Возник тот неуловимый момент, когда поколения меняются местами и дети становятся на место родителей. И, может быть, это произошло с нами раньше, чем в большинстве семей, из-за того, что я сызмальства привык заботиться о матери. Когда мать вышла за Айвэна, эта привычка отошла на второй план, но теперь вновь естественно заняла свое прежнее место, возродившись с удвоенной силой.

Я сказал:

Джеймс-Джеймс Моррисон-Моррисон,

А попросту маленький Джим...

Мать засмеялась и продолжила:

Смотрел за упрямой рассеянной мамой,

Больше, чем мама за ним...

Я кивнул.

– О, Александр. – Впервые в жизни я услышал, как ее голос дрогнул, но чувства так и не прорвали плотину, что сдерживала их.

– Расскажи мне все как есть, – сказал я. Мать помедлила. Потом произнесла:

– Он так угнетен.

– Болезнью?

– Не могу понять чем и не знаю, что с этим делать.
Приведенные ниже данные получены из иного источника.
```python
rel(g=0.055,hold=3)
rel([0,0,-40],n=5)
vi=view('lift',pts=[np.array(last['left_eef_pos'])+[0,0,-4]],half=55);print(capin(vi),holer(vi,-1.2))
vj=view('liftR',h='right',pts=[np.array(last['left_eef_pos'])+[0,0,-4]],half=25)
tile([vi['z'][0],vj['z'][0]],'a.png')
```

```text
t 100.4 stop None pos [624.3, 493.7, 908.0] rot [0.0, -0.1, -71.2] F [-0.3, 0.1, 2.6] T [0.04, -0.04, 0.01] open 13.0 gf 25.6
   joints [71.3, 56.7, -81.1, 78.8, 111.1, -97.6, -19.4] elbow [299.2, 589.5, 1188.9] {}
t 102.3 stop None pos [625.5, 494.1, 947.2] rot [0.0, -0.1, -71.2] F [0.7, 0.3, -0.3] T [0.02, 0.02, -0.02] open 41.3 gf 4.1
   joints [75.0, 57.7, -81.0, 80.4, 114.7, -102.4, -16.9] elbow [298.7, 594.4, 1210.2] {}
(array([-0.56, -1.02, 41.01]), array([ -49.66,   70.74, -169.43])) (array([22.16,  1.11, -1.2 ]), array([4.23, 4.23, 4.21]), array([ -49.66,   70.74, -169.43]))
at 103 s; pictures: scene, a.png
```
Он почти не встает с постели, не хочет одеваться, почти ничего не ест. Я советовала ему вернуться в клинику, но он ни за что не соглашается, говорит, что ему там не нравится, и доктор Роббистон, кажется, не в состоянии посоветовать ничего дельного, что помогло бы Айвэну по-настоящему.

– Ну а есть ли у Айвэна серьезная причина быть угнетенным? У него действительно так плохо с сердцем?

– Врачи говорят, для беспокойства нет никаких оснований. Они применили одно из сосудорасширяющих средств – и это все. Ну и, конечно, пока он должен принимать витамины. – Он боится, что это конец, что он умирает? Мать наморщила свой гладкий лоб:

– Он только говорит мне, что беспокоиться не о чем.

– Можно я... пойду наверх и поздороваюсь с ним?

Мать взглянула на большие кухонные часы, висевшие высоко на стене над огромной плитой. Было пять минут десятого.

– Сейчас у него фельдшер, – сказала она. – На самом деле Айвэн в таком уходе не нуждается, но фельдшера отпускать не хочет. Вильфред, фельдшер, не нравится мне, он какой-то слишком подобострастный. Спит он у нас наверху в старой мансарде, Айвэн установил там внутреннюю телефонную связь, так что в случае чего может вызвать Вильфреда к себе и ночью, если вдруг почувствует боль в груди.

– А у Айвэна бывают такие боли ночью?

– Не знаю, – неуверенно ответила мать. – Не думаю. Но, конечно, были, когда с ним случился приступ. От этого он проснулся в четыре часа утра, но тогда он подумал, что это желудок.

– Он разбудил тебя?

Мать покачала головой. У них с Айвэном были хотя и смежные спальни, но у каждого – своя. Не потому, что между ними существовало отчуждение, а просто им так хотелось.

– Я вошла к нему пожелать доброго утра, – сказала мать, – и дать ему газеты, как всегда, а он был весь в испарине и прижимал руку к груди.

– Надо было сразу сообщить об этом мне, – сказал я. – Джед передал бы мне телеграмму. Вам самим со всем этим трудно справиться.